7. The dimming device as recited in claim 1, wherein,

the EMI filtering rectification circuit comprises: common mode inductance L1, common mode inductance L2, electric capacity CX1, resistance R1 and resistance R2, adjustable resistance VR1, rectifier bridge BD1 and electric capacity C1 of establishing ties, wherein:

the common-mode inductor L1 comprises a first coil and a second coil, the common-mode inductor L2 comprises a third coil and a fourth coil, one end of the first coil is used for being connected with a live wire, the other end of the first coil is connected with a first input end of the rectifier bridge BD1 through the third coil, one end of the second coil is used for being connected with a zero line, and the other end of the second coil is connected with a second input end of the rectifier bridge BD1 through the fourth coil;

the first output end of the rectifier bridge BD1 is connected with the input end of the phase-cut voltage conversion circuit, and the second output end of the rectifier bridge BD1 is connected with the damping circuit;

Two ends of the adjustable resistor VR1 are respectively connected with two input ends of the rectifier bridge BD1, and two ends of the capacitor C1 are respectively connected with two output ends of the rectifier bridge BD 1;

the first coil is connected with the connecting node of the third coil through one end of the resistor R1 and one end of the resistor R2 which are connected in series, the second coil is connected with the connecting node of the fourth coil through the other end of the resistor R1 and the resistor R2 which are connected in series, and the capacitor CX1 is connected with the R1 and the resistor R2 which are connected in parallel.

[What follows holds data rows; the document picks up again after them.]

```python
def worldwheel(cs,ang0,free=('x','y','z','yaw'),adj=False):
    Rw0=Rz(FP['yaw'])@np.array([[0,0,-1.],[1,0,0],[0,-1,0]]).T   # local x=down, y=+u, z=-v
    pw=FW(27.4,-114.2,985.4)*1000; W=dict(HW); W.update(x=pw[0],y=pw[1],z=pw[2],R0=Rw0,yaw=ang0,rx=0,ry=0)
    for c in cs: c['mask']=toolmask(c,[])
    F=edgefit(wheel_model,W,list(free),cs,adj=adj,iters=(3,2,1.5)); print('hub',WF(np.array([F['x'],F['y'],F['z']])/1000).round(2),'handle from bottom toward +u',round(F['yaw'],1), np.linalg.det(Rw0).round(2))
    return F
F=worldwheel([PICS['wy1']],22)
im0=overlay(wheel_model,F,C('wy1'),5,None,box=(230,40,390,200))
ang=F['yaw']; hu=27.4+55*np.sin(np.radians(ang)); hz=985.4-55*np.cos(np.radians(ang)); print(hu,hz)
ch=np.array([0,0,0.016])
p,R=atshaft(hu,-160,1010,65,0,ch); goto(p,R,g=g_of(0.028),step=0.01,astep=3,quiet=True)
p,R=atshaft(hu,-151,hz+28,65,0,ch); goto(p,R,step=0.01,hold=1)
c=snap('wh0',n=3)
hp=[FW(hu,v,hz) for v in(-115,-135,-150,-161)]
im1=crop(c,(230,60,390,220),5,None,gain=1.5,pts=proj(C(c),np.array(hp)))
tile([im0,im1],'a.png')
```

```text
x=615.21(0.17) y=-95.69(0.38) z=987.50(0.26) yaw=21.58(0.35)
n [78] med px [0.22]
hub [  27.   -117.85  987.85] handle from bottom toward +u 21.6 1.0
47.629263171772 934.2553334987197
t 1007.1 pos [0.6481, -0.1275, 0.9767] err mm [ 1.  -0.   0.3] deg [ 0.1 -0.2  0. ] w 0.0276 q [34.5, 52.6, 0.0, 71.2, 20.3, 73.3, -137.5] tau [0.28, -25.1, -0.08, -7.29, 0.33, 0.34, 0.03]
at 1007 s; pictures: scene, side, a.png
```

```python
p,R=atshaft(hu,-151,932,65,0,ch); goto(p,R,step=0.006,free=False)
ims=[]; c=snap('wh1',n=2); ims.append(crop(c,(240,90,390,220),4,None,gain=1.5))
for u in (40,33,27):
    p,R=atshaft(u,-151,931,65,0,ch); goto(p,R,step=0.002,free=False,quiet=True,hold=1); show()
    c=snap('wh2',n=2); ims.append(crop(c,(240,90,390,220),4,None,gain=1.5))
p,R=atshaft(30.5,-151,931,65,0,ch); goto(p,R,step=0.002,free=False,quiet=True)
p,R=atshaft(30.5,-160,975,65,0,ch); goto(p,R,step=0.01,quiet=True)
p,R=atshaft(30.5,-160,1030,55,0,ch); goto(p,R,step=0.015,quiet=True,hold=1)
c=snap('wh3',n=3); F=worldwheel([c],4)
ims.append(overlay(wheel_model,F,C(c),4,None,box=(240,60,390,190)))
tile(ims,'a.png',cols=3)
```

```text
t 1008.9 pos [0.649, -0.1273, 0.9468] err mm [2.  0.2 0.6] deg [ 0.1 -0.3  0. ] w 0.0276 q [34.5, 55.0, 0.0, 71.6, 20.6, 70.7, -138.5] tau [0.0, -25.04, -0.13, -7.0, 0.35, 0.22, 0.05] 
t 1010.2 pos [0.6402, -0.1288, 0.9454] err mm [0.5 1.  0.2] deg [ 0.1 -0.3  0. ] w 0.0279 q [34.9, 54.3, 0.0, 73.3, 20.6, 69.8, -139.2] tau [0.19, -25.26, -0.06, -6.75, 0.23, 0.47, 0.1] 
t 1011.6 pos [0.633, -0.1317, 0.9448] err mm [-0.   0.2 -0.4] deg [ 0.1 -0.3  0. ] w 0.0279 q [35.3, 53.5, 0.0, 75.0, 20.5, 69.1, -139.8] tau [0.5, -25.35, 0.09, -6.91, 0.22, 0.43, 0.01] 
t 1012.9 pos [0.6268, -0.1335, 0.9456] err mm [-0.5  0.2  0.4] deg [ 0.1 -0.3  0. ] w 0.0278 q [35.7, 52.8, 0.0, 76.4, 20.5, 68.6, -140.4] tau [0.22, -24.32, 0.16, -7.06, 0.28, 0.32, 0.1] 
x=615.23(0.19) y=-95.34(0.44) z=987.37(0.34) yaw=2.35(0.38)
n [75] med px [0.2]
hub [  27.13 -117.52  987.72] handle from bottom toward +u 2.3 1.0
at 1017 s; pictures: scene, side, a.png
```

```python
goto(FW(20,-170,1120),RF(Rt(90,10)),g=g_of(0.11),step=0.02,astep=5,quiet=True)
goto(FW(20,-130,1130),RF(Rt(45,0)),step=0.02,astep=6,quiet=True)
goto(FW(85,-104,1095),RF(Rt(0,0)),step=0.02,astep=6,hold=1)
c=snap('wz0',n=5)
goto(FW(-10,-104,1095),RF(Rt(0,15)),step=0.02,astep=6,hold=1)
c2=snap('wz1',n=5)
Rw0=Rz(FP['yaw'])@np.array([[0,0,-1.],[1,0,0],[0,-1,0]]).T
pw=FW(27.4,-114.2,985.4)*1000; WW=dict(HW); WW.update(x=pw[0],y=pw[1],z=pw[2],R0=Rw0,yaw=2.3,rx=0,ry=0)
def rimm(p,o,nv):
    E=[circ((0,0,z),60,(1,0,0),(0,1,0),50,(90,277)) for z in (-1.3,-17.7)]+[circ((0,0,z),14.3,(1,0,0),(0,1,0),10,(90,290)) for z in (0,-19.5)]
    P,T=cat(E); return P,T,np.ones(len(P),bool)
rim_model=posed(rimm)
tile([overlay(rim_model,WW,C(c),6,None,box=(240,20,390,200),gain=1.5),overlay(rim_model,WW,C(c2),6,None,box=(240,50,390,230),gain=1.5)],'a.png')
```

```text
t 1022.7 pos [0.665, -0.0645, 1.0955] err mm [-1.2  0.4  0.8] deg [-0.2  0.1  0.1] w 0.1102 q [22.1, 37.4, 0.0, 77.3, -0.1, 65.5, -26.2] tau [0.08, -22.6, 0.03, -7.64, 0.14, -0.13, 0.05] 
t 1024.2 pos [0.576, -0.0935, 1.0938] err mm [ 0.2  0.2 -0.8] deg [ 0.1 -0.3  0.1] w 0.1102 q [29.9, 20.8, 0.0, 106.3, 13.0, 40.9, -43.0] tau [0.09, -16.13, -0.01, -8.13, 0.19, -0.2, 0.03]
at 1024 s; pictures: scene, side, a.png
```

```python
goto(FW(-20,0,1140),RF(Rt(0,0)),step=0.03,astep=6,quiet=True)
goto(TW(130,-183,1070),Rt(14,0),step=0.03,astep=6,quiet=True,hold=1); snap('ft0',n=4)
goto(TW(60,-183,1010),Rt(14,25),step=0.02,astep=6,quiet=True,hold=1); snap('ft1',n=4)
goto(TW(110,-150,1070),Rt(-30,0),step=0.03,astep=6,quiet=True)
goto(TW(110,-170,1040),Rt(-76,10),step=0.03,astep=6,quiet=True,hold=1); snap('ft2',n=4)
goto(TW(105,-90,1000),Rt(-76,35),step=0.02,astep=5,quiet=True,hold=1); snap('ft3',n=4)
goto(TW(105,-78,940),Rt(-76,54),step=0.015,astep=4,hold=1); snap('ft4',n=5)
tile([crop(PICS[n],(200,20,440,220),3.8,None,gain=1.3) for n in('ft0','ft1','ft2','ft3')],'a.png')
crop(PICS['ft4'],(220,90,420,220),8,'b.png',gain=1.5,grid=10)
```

8. An LED dimming driving power supply is characterized in that,

comprising a phase-cut dimmer and a dimming device according to any one of claims 1 to 7, the output of the phase-cut dimmer being connected to the input of the EMI filter rectifier circuit in the dimming device.

9. The LED dimming drive power supply of claim 8, further comprising a 0-10V/PWM dimmer, an output of the 0-10V/PWM dimmer being connected to the PWM dimming circuit.